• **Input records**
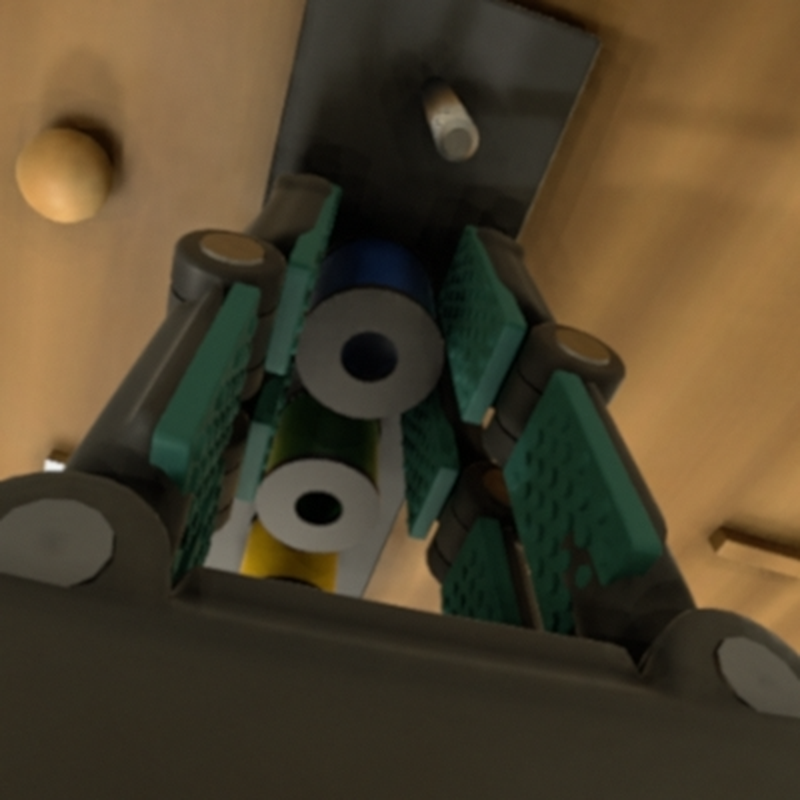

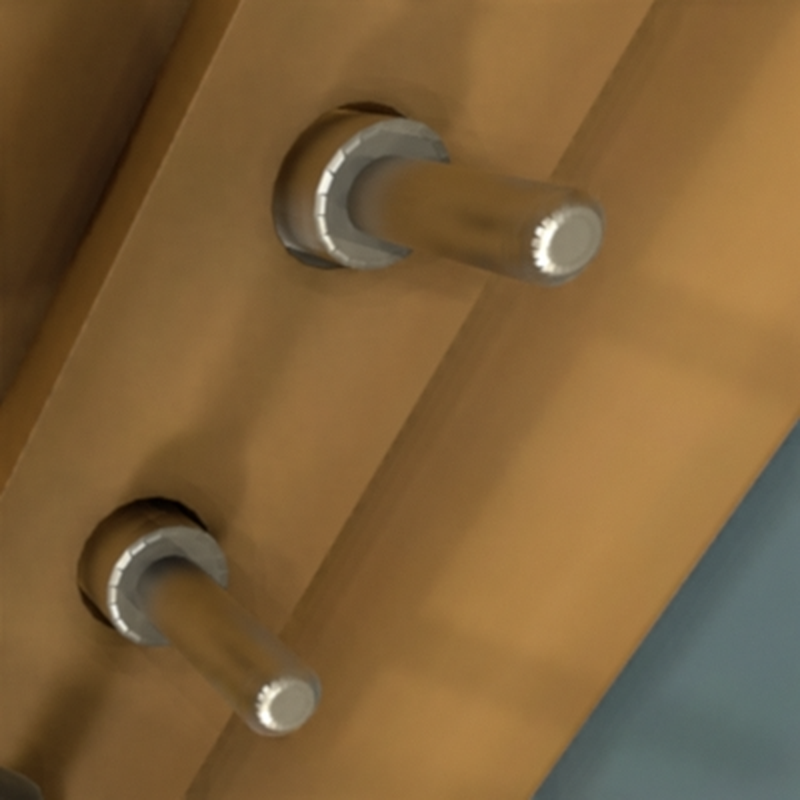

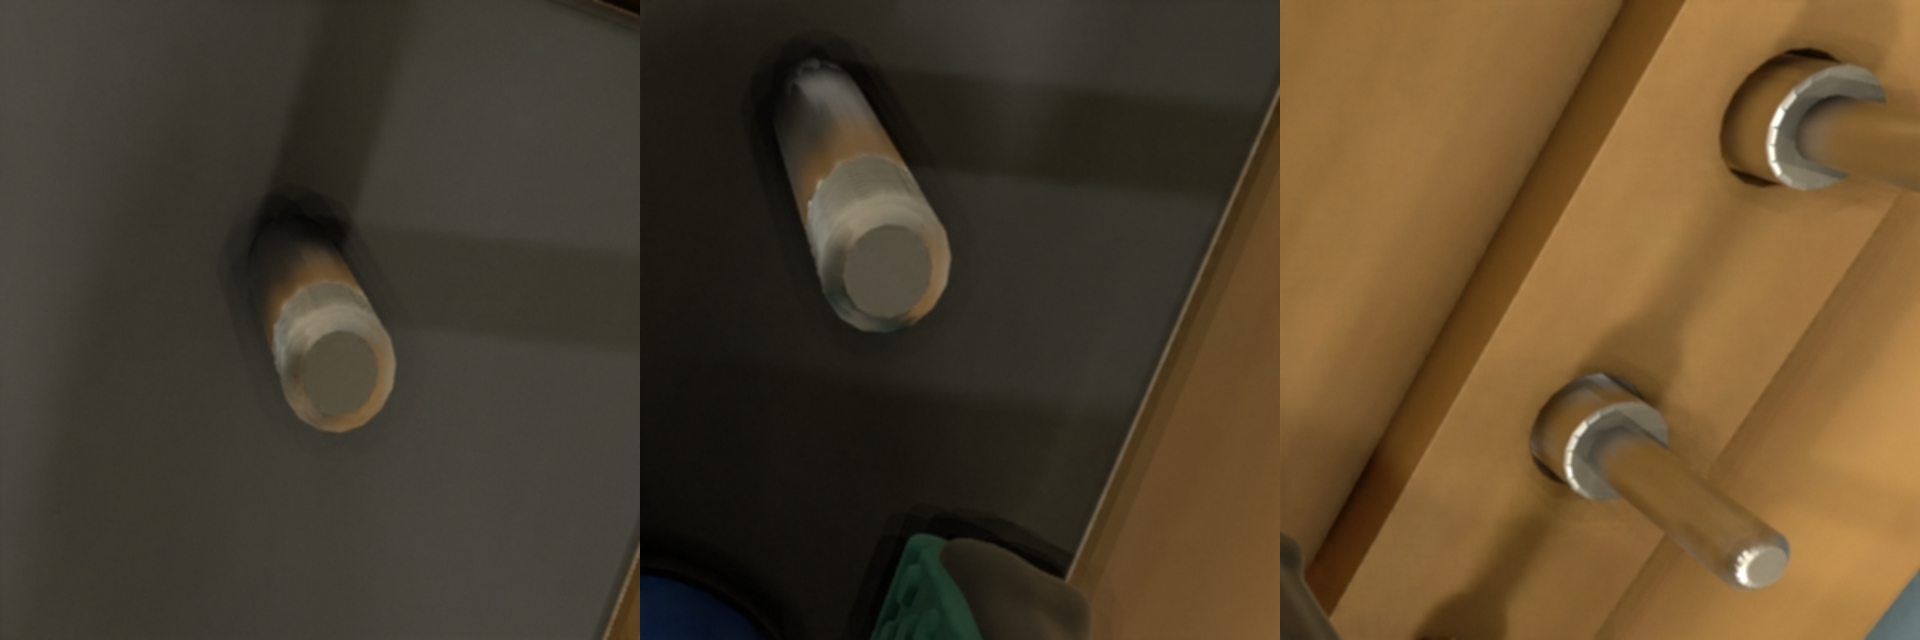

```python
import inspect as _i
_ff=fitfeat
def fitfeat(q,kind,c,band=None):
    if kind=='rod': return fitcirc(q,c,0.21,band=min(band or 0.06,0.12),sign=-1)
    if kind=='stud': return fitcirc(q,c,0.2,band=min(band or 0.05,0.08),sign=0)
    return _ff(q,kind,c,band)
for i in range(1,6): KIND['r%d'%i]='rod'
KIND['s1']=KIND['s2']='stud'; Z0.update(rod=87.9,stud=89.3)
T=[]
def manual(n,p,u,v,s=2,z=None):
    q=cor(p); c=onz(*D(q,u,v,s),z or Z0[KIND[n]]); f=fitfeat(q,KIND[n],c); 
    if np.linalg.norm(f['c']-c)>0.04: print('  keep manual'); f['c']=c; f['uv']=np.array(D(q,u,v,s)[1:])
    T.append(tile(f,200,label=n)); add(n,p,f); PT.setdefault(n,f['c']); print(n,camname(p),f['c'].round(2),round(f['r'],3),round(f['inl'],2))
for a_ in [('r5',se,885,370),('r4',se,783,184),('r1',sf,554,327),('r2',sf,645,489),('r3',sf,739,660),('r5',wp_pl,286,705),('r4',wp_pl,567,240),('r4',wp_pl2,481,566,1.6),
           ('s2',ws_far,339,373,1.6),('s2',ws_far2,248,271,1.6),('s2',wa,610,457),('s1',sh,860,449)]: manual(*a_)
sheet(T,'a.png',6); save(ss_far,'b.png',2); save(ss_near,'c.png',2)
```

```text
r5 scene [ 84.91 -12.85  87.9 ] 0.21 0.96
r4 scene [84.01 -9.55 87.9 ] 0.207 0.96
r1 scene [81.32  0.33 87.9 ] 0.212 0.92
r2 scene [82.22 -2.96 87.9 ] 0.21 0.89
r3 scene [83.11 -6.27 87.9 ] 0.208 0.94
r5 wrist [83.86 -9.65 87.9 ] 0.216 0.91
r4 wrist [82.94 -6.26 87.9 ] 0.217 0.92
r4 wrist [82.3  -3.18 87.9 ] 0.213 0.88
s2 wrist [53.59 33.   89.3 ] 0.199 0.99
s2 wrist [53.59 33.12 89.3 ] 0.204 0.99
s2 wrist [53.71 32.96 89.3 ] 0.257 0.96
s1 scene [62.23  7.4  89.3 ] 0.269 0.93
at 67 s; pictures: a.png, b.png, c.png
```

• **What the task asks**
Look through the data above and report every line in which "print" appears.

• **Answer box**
    if np.linalg.norm(f['c']-c)>0.04: print('  keep manual'); f['c']=c; f['uv']=np.array(D(q,u,v,s)[1:])
    T.append(tile(f,200,label=n)); add(n,p,f); PT.setdefault(n,f['c']); print(n,camname(p),f['c'].round(2),round(f['r'],3),round(f['inl'],2))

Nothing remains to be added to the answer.